Anthony Tolliver is an underutilized weapon for the Minnesota Timberwolves. Let’s talk about why he should be used more in the offense.
This past season, I’ve watched many Minnesota Timberwolves games from the comfort of my own home, where the shame of disappointing losses can be spent quietly sulking and hopeful wins can be shared through texts and phone calls.
Many times, my roommate, a casual basketball fan, will come in and out watching for a few minutes here and there. Whenever he’s around and Anthony Tolliver gets set to shoot an open three, there’s a predicted miss then sudden surprise as the ball swishes in the net.
There’s nothing about Tolliver’s appearance that says “3-point assassin”. He looks like someone who should be in the paint, fighting for putbacks and rebounds but that couldn’t be further from his game. He currently holds the second highest 3-point percentage on the Wolves and has the seventh-highest percentage in the league among players over 250 pounds.
Tolliver’s release is incredibly clean and quick, sometimes looking more like a reflex when getting the ball off a pass then a conscious shot, and the numbers seem to back this up; over 83 percent of his field goals take this year have come from beyond the arc.
His quick shot makes him an often overlooked threat when open like in February’s game in Milwaukee. Tolliver scored 17 points, sinking 5-of-7 3-point attempts. While his block on Giannis was his de facto highlight of the game, his offensive achievements came while being primarily guarded by the Greek Freak and Brook Lopez.

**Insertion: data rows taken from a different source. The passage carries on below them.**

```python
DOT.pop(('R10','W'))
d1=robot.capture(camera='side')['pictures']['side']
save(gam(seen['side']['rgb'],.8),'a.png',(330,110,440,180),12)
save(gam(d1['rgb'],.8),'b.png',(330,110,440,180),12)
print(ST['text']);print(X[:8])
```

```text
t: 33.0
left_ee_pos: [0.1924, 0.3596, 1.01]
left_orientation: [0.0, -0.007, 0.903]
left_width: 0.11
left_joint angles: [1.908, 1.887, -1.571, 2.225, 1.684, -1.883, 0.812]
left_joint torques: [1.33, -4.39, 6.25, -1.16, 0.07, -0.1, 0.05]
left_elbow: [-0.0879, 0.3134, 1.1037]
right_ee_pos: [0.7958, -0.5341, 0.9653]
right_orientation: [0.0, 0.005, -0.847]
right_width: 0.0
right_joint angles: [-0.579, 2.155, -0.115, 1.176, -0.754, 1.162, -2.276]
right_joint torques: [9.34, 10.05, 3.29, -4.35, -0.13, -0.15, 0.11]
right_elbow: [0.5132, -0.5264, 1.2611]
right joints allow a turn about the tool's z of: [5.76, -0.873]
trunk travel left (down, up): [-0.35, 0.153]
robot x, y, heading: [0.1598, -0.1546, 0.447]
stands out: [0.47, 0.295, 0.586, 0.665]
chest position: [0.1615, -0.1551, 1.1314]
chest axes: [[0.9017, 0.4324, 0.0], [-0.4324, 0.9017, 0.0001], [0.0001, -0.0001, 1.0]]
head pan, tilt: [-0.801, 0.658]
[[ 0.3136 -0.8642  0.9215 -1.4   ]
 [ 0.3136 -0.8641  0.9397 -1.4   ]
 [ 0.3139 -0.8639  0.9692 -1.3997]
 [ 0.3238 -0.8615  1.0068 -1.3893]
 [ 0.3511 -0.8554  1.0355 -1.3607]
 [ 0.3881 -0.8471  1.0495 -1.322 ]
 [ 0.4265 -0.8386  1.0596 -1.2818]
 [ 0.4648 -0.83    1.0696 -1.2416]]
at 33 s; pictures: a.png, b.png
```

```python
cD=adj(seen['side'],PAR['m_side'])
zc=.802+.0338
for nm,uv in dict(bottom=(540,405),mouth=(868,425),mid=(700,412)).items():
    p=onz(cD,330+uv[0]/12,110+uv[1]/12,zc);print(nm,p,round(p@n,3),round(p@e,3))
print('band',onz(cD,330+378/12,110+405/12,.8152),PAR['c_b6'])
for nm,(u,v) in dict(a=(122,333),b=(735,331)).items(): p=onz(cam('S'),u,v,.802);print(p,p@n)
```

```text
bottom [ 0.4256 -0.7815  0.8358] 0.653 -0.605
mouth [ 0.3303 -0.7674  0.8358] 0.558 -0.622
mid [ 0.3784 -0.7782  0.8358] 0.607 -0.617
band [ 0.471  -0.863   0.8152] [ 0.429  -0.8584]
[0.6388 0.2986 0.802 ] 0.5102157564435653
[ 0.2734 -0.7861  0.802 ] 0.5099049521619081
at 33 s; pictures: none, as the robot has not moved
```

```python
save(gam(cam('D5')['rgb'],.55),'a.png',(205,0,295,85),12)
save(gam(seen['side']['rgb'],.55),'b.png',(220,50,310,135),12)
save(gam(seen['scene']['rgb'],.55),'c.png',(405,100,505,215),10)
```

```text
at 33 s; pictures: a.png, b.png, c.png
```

The night before, he scored 16 points, scoring 4-of-5 on threes. While his productivity throughout February was less than consistent, going three-straight games scoreless. All-in-all he finished with a stellar month, knocking down 50 percent of his 3-point attempts.
His offensive productivity seems to shine best when he’s able to stay off the ball and shoot outside the perimeter, but his ability to block inside the paint often lands him playing defense against opposing big men.
On a team with few weapons who can splash from a distance, Tolliver becomes an important player. It’s absurd how often defenses will leave him wide-open on the perimeter. He’s the teams second-most prominent 3-point shooter, behind Towns, and defenders will pull off him to cover a ball-handling Tyus? Maybe he has B.O.? Maybe he’s the worlds most unlikely trash talker and they just want to get away? Either way, his method is working.
With Towns’ recent scoring surge, Tolliver’s offensive production has dipped. But for the Wolves to gain success they need a balance at the offensive end of the court and utilize Tolliver’s abilities. He’s proven in the past that he can be a dominant scorer when the stars align. Last year, he had two 25-point games while with the Pistons, one of which when he was subbing for an injured Blake Griffin.
Tolliver has even shown that he create plays when guarded, driving and tossing layups over defenders. During games when Tolliver is proving to be in prime form, the offense needs to recognize that and shift to a game plan that uses him properly.
It’s unclear whether he’ll be re-signed next year. If history is any indication, he likely won’t, as Tolliver has played for nine teams in his career.
Even though he’s 33 years old, his niche as a big outside shooter could keep him in the league for years to come. Especially as such a player becomes a hotter commodity.